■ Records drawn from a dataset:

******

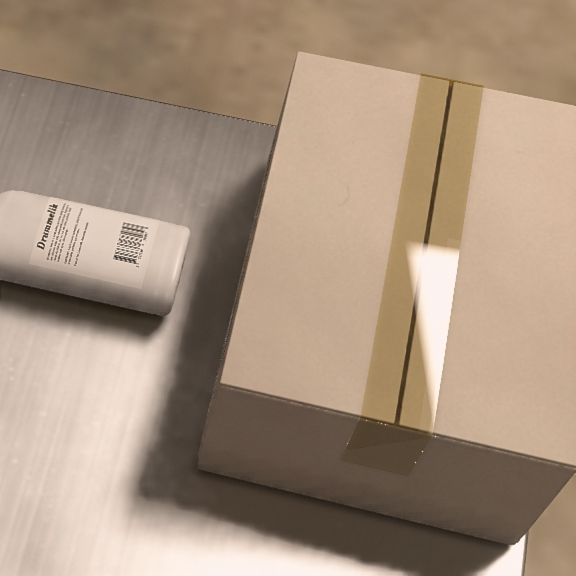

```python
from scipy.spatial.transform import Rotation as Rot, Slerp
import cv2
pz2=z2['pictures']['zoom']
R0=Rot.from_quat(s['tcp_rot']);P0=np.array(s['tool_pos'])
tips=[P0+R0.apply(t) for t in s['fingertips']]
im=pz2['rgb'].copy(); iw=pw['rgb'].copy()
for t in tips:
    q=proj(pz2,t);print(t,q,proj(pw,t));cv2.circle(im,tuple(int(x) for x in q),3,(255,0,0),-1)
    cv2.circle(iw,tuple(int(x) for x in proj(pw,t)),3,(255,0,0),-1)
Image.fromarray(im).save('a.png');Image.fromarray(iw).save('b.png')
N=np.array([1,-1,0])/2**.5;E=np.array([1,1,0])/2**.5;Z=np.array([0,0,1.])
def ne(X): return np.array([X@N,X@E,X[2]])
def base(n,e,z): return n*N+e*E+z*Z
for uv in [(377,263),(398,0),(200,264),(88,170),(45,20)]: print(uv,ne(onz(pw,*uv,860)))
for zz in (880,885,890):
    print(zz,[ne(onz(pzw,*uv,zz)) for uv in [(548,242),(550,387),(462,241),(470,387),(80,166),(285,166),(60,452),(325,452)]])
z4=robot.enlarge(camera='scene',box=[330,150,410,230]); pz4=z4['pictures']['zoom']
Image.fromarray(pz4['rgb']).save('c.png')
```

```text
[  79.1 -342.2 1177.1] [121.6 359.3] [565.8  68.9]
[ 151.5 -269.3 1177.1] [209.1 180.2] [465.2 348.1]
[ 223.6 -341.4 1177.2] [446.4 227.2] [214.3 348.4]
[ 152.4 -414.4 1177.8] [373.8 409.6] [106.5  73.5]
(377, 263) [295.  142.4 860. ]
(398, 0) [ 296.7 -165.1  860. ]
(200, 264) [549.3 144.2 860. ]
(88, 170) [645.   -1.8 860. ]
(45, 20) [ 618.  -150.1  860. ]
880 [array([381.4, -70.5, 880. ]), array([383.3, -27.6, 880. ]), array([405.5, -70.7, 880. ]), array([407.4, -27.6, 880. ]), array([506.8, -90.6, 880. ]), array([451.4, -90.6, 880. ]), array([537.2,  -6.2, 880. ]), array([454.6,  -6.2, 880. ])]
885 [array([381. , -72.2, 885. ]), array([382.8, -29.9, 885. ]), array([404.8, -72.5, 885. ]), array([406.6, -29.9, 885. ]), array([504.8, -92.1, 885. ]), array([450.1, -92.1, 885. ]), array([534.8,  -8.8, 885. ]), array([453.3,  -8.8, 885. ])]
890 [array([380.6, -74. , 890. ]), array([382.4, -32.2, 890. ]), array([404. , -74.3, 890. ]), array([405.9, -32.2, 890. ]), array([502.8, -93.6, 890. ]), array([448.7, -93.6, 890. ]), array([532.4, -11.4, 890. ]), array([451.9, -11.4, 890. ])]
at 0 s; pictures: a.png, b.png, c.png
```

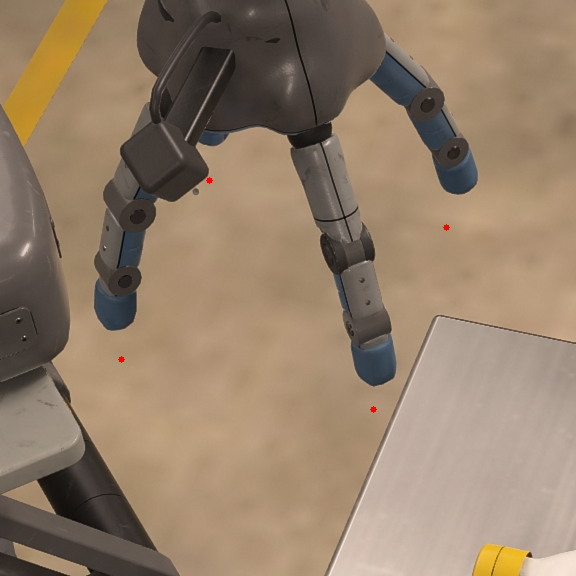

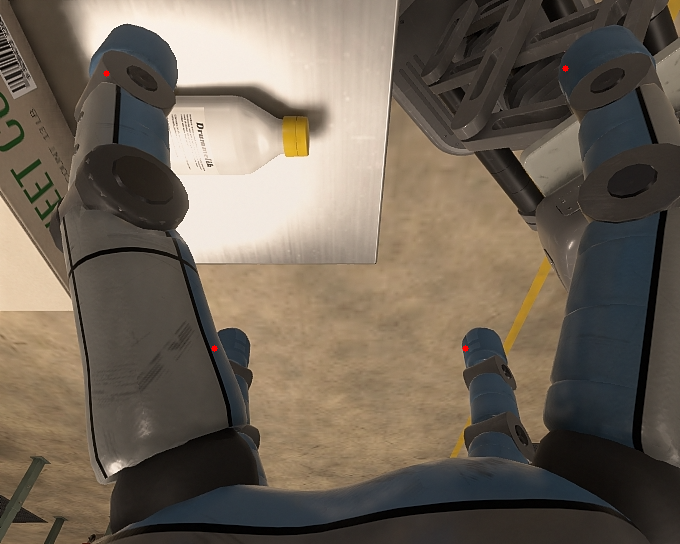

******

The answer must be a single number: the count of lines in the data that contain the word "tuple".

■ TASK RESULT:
2